Oil prices rose on Wednesday after a drop in U.S. crude inventories reinforced OPEC’s robust demand outlook, while the market awaited fresh updates on the Colonial Pipeline outage.
U.S. West Texas Intermediate (WTI) crude futures rose 29 cents, or 0.44%, to $65.57 a barrel at 0646 GMT, adding to a 36 cent rise on Tuesday.
Brent crude futures climbed 31 cents, or 0.45%, to $68.86 a barrel, adding to a 23 cent gain on Tuesday.
Gasoline stations from Florida to Virginia began running out of fuel on Tuesday as drivers rushed to top up their tanks, and pump prices rocketed.
U.S. unleaded gasoline prices hit an average of $2.99 a gallon, the highest since November 2014, the American Automobile Association said.
“Oil markets maintained their wait-and-see approach to the noise and tail-chasing seen elsewhere overnight. The Colonial pipeline cyberattack saga is dragging on and is now causing material shortages in the Eastern United States.” Jeffrey Halley, OANDA senior market analyst.
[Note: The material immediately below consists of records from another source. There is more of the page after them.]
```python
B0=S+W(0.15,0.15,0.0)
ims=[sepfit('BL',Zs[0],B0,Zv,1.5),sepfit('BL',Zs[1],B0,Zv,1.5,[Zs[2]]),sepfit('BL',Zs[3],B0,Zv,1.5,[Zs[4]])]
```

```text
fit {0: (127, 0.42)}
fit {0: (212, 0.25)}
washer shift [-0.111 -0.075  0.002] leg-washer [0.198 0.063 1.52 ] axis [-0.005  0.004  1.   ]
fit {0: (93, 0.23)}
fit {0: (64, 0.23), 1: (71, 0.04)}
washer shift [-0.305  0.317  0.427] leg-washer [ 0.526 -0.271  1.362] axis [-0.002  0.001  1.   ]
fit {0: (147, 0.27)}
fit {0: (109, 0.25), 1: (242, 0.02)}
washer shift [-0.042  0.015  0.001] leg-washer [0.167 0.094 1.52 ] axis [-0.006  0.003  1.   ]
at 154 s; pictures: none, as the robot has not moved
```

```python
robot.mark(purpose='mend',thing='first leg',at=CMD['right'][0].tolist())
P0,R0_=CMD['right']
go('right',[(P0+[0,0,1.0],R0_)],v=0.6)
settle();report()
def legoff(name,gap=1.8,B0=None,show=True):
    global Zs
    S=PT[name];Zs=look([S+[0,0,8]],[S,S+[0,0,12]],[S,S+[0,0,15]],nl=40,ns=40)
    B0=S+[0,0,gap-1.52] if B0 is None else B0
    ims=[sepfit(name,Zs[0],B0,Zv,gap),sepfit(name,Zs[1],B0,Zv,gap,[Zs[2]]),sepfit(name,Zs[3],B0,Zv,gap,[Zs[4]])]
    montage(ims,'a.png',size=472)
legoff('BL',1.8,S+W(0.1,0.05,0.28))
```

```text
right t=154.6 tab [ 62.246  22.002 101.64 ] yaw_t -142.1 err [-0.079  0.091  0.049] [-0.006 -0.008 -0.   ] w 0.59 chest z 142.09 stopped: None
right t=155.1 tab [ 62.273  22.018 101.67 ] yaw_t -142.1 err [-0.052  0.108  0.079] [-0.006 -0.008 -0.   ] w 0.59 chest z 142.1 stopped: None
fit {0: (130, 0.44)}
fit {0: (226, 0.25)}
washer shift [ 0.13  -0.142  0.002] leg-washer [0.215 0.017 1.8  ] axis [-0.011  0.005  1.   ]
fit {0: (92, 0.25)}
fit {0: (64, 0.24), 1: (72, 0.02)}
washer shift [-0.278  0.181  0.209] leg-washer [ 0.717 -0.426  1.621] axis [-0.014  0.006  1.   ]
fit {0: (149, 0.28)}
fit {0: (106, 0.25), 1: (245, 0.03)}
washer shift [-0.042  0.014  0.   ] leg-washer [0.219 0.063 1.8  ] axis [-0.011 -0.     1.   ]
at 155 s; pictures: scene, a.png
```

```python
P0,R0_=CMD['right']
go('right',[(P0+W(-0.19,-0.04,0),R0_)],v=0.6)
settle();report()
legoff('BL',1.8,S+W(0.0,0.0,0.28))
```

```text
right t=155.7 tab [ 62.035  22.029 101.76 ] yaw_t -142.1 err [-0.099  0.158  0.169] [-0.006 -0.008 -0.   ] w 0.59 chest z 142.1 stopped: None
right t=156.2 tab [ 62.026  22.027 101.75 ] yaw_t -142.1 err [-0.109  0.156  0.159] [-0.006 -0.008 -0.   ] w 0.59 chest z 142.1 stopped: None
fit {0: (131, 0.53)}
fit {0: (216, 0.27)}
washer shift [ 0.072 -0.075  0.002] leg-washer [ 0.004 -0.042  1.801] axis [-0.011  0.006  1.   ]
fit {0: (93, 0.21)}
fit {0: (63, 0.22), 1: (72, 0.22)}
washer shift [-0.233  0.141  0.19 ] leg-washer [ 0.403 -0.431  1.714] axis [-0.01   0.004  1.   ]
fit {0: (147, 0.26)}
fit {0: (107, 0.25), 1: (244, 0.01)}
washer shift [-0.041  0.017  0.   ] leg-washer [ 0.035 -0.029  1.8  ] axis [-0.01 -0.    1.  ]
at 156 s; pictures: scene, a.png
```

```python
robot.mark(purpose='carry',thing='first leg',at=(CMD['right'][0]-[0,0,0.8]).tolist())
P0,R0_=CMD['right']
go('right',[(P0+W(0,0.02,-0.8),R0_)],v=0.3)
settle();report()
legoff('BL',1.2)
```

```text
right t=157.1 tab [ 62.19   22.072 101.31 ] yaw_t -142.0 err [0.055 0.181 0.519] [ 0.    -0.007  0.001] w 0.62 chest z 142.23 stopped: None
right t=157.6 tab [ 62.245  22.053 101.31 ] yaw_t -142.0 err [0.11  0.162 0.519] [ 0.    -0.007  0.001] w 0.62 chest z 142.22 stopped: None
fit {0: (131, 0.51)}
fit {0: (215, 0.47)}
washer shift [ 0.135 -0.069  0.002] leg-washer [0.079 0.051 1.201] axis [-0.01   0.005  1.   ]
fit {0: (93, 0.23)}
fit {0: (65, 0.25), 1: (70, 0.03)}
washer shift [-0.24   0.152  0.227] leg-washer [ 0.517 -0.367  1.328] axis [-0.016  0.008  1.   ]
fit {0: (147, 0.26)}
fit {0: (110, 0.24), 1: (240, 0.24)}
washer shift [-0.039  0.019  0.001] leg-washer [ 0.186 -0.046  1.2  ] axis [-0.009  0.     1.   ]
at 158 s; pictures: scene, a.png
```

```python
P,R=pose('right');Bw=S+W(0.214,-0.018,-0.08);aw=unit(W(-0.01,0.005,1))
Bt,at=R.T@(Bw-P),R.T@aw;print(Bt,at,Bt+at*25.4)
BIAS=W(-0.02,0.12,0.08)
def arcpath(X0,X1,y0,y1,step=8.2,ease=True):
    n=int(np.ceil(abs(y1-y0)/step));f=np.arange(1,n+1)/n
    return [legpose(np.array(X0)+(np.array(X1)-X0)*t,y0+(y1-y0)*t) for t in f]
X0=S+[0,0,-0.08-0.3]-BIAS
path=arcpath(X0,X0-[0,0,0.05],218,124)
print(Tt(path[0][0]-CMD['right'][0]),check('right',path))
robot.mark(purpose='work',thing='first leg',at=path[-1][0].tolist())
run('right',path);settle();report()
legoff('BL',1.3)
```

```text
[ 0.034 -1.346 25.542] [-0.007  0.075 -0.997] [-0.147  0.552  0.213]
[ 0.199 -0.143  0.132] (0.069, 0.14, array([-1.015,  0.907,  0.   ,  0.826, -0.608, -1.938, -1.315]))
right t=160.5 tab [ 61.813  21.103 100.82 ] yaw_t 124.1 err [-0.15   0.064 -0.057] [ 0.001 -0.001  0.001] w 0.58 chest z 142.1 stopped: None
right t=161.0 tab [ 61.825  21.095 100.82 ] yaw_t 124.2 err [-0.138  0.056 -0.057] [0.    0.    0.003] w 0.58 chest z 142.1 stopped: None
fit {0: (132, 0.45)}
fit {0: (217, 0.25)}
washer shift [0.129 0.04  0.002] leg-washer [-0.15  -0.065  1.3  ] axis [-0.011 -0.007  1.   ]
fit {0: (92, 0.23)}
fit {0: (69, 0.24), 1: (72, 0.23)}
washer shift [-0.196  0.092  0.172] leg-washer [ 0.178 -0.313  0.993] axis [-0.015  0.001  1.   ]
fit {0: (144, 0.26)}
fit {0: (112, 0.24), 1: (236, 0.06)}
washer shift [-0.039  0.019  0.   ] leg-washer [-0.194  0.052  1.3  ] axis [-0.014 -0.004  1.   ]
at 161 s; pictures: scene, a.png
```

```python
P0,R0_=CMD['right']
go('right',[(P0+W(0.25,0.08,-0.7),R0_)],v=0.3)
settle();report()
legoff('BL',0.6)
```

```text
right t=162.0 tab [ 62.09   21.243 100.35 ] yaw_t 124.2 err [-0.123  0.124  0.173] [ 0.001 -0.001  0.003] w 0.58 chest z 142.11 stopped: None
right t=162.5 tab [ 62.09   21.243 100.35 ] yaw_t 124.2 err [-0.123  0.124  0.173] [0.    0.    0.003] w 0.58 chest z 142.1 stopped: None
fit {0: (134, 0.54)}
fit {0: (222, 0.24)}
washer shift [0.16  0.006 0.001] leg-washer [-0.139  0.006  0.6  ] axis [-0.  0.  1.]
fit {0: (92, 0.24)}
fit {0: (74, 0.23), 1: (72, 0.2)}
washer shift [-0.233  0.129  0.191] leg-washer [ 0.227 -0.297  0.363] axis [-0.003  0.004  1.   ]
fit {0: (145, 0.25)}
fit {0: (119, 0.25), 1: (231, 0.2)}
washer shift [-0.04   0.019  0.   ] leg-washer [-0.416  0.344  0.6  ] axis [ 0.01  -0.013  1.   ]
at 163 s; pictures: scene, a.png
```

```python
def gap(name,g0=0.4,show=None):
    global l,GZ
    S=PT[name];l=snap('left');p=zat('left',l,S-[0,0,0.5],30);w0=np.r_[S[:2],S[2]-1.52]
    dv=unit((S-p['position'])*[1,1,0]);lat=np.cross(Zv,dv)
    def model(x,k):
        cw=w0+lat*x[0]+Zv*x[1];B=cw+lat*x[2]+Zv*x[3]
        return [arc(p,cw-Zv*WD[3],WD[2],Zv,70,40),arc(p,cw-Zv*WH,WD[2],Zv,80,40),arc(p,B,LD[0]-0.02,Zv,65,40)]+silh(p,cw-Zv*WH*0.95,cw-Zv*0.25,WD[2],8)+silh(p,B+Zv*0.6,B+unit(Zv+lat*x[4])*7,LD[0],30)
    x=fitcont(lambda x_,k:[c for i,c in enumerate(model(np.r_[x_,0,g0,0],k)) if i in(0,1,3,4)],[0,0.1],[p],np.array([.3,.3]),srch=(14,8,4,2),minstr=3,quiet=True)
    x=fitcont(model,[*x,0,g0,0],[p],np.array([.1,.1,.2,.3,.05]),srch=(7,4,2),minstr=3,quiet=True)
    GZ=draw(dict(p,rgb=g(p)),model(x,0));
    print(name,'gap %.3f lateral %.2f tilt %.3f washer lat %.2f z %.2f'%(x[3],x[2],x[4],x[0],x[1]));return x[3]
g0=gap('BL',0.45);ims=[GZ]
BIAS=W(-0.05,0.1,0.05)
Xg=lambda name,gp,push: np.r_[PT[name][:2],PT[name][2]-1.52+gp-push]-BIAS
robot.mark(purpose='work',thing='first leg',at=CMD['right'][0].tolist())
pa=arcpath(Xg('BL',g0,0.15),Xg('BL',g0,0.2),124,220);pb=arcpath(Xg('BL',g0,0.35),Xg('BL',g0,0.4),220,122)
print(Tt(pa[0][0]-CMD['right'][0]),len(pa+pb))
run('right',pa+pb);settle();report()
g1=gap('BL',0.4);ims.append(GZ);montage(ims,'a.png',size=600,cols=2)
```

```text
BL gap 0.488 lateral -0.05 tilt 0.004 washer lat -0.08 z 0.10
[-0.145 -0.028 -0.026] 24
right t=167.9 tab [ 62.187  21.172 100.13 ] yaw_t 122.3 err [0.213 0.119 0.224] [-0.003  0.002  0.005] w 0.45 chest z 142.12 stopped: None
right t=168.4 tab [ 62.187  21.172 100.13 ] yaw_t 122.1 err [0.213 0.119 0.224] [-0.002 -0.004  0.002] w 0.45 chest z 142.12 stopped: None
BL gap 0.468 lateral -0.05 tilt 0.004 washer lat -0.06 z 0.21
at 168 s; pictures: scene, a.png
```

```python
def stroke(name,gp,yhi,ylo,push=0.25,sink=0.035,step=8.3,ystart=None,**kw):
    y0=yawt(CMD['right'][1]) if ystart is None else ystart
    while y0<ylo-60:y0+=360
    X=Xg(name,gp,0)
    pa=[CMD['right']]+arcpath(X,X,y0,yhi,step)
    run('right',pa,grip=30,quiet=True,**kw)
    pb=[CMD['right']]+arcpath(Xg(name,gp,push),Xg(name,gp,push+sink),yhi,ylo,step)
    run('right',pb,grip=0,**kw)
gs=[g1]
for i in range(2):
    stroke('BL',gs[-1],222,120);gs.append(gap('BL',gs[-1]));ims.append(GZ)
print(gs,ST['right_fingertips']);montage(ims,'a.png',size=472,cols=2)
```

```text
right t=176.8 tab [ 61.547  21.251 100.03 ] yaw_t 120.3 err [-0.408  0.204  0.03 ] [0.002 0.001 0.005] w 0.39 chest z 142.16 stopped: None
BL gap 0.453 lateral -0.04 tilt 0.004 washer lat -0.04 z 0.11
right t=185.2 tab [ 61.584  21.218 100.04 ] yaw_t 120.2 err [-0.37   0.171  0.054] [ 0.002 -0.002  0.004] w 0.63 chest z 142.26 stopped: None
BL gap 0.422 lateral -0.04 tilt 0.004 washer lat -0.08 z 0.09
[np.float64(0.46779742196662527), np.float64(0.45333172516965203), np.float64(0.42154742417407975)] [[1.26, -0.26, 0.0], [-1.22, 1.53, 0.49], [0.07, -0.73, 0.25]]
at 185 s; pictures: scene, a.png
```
Meanwhile, oil prices were supported by the latest outlook from the Organization of the Petroleum Exporting Countries (OPEC), which stuck to a forecast for a strong recovery in world oil demand in 2021, with growth in China and the United States outweigh the impact of the coronavirus crisis in India.
OPEC said it expects demand to rise by 5.95 million BPD this year, unchanged from its forecast last month. However, it cut its demand outlook for the second quarter by 300,000 BPD due to soaring COVID-19 infections in India.
“India is currently facing severe COVID-19-related challenges and will therefore face a negative impact on its recovery in the second quarter, but it is expected to continue improving its momentum again in the second half of 2021,” OPEC said in its monthly report.
According to two market sources, data from the American Petroleum Institute industry group showed U.S. crude oil stocks fell by 2.5 million barrels in the week to May 7, according to two market sources, slightly less than expected.